The Potomac Valley Audubon Society (PVAS) is now accepting registrations for its third annual Ruth Ann Dean Birdathon, which will be held the weekend of May 11-12.
The Birdathon is an annual event intended to cap a week of activities commemorating International Migratory Bird Day. It is open to anyone with an interest, regardless of experience or expertise at birding. People can participate as part of a team or as individuals. Either way, the goal is to identify the highest numbers of bird species you can find within PVAS's territory in any 24-consecutive-hour-period during the weekend.
PVAS's territory includes the Jefferson, Berkeley and Morgan counties in West Virginia and Washington County in Maryland.
There is no entry fee, and registration is easy.

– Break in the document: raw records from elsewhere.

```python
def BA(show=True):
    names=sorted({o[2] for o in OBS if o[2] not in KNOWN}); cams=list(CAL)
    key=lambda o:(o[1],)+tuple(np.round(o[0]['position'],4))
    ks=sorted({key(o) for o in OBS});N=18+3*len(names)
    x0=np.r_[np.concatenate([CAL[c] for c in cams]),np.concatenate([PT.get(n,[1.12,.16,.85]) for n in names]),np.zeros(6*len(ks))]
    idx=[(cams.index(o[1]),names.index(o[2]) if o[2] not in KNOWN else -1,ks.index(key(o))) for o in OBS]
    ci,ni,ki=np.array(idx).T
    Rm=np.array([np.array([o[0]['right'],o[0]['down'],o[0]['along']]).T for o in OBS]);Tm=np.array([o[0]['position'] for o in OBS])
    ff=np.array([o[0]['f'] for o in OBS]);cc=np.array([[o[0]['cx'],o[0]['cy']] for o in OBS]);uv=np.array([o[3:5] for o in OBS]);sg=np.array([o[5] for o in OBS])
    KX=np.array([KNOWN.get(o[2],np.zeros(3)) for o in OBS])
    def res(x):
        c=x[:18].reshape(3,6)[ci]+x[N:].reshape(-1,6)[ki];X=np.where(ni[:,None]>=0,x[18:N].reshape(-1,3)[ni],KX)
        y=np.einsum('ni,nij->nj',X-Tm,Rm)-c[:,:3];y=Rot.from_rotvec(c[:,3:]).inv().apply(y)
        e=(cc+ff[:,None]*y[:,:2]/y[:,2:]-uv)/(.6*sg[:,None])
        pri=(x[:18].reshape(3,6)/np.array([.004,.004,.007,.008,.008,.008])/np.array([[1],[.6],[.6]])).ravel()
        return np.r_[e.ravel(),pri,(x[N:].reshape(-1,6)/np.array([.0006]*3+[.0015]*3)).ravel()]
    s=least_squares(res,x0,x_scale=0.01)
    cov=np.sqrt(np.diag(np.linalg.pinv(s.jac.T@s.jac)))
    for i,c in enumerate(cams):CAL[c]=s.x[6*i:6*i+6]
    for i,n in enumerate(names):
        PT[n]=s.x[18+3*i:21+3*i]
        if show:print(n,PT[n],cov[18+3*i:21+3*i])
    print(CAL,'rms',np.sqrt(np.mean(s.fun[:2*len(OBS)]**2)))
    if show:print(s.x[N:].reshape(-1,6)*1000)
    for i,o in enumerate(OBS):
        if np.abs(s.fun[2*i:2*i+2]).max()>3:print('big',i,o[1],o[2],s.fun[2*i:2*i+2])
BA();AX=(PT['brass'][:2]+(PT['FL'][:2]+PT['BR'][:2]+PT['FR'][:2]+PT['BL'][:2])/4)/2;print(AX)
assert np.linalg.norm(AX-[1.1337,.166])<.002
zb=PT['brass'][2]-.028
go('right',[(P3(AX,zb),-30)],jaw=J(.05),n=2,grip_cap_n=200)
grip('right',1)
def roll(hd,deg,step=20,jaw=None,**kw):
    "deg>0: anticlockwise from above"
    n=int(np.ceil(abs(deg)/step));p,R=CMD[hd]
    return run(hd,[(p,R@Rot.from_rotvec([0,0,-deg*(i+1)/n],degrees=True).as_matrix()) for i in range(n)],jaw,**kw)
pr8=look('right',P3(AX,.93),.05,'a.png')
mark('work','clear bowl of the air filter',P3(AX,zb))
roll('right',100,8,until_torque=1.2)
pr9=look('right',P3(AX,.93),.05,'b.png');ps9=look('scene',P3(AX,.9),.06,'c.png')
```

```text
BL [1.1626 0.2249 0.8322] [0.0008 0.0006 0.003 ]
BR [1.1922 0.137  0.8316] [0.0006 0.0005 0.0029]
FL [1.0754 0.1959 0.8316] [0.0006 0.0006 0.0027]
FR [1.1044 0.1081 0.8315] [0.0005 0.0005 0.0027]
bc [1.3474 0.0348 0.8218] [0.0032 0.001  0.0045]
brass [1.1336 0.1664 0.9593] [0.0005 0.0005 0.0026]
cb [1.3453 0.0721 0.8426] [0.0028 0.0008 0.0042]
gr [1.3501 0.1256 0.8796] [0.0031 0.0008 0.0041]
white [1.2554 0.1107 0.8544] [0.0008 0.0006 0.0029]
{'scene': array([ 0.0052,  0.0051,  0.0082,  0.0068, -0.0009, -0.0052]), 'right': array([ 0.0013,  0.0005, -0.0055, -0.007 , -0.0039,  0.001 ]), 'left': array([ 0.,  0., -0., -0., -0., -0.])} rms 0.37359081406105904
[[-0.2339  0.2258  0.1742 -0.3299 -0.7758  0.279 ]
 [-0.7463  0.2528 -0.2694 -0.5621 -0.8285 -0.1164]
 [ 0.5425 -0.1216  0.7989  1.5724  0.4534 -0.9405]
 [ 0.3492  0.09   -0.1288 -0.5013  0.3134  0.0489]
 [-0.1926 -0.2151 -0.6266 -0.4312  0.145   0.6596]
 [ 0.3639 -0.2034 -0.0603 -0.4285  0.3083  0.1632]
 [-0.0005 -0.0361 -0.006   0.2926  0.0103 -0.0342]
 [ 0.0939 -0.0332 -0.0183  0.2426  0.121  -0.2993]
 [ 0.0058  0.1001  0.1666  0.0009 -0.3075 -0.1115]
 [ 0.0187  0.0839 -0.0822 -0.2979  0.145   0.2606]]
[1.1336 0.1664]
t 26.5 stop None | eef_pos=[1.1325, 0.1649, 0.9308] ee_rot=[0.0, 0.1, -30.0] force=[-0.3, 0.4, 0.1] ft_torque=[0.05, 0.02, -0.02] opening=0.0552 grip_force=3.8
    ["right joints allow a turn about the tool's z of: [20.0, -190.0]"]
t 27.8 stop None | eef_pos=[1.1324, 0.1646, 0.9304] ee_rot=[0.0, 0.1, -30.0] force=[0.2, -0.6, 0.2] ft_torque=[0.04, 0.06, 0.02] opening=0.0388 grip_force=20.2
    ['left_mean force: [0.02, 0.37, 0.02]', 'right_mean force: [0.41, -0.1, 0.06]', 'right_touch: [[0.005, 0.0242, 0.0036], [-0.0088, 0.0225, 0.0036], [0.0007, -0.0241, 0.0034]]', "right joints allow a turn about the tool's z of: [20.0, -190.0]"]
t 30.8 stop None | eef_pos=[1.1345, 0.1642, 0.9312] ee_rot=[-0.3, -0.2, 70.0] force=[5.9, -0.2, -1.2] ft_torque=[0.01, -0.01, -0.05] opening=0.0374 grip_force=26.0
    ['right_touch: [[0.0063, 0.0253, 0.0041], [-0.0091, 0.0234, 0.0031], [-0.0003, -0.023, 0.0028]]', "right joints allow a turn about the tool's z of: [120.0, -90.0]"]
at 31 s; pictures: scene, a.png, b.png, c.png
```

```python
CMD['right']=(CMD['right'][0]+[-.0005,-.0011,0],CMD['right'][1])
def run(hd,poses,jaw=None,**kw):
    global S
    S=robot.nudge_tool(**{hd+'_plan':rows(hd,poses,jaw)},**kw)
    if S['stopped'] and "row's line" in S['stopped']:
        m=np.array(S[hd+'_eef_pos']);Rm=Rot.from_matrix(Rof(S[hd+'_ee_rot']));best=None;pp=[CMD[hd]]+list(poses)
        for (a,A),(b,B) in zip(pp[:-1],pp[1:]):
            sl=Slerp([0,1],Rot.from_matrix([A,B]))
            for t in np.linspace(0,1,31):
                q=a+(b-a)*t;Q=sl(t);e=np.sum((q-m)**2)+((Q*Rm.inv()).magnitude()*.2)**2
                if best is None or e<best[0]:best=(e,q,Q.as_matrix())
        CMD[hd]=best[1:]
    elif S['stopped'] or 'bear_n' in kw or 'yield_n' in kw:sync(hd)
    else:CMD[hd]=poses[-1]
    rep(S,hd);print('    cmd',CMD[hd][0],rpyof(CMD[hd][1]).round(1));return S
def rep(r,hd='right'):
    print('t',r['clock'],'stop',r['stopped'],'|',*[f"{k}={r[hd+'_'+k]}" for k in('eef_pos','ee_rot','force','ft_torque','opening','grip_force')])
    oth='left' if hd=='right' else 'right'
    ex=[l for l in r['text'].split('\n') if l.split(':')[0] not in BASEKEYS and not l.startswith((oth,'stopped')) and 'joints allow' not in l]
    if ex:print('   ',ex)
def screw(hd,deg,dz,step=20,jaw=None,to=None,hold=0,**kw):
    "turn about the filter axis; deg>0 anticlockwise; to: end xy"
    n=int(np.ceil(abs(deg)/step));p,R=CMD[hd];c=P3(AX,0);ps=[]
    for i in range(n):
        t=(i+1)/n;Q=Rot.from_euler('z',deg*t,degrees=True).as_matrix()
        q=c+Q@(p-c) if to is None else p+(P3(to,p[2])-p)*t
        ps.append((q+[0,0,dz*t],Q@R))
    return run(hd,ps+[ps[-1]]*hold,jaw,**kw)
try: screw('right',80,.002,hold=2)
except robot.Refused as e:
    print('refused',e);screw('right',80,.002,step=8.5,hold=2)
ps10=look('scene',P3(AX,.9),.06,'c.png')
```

To register and to get full information about how the Birdathon works, go to the PVAS website at www.potomacaudubon.org/IMBD.html or contact the event coordinator, Sandy Sagalkin, at email@example.com or 240-291-6465.
This year, those who participate will be encouraged to seek pledges from neighbors and friends to help raise funds for PVAS's Grassland Birds Initiative (GBI).
The GBI seeks to protect the habitat of birds that make their home in grasslands in our area. These birds are declining at a rapid rate and include Eastern Meadowlarks, Loggerhead Shrikes, Eastern Bluebird and other species.
The GBI seeks to work cooperatively with landowners to encourage land management practices that lead to enhanced opportunities for successful nesting. For further information about the GBI, see www.potomacaudubon.org/GBI.
A trophy will be given to the team with the highest number of species identified and other prizes will be awarded to participants for raising money for the GBI. To be eligible for awards or prizes, teams must raise a minimum of $75 for the GBI.
The Birdathon is named in honor of Ruth Ann Dean, who was a founding member and ardent supporter of PVAS, a Board member in the early years, and an avid birder.
Last year's winning Birdathon team was the "White-eyed Weary-o's", who identified 117 different bird species in a 24-hour period. Overall, 149 different species were identified by all participants.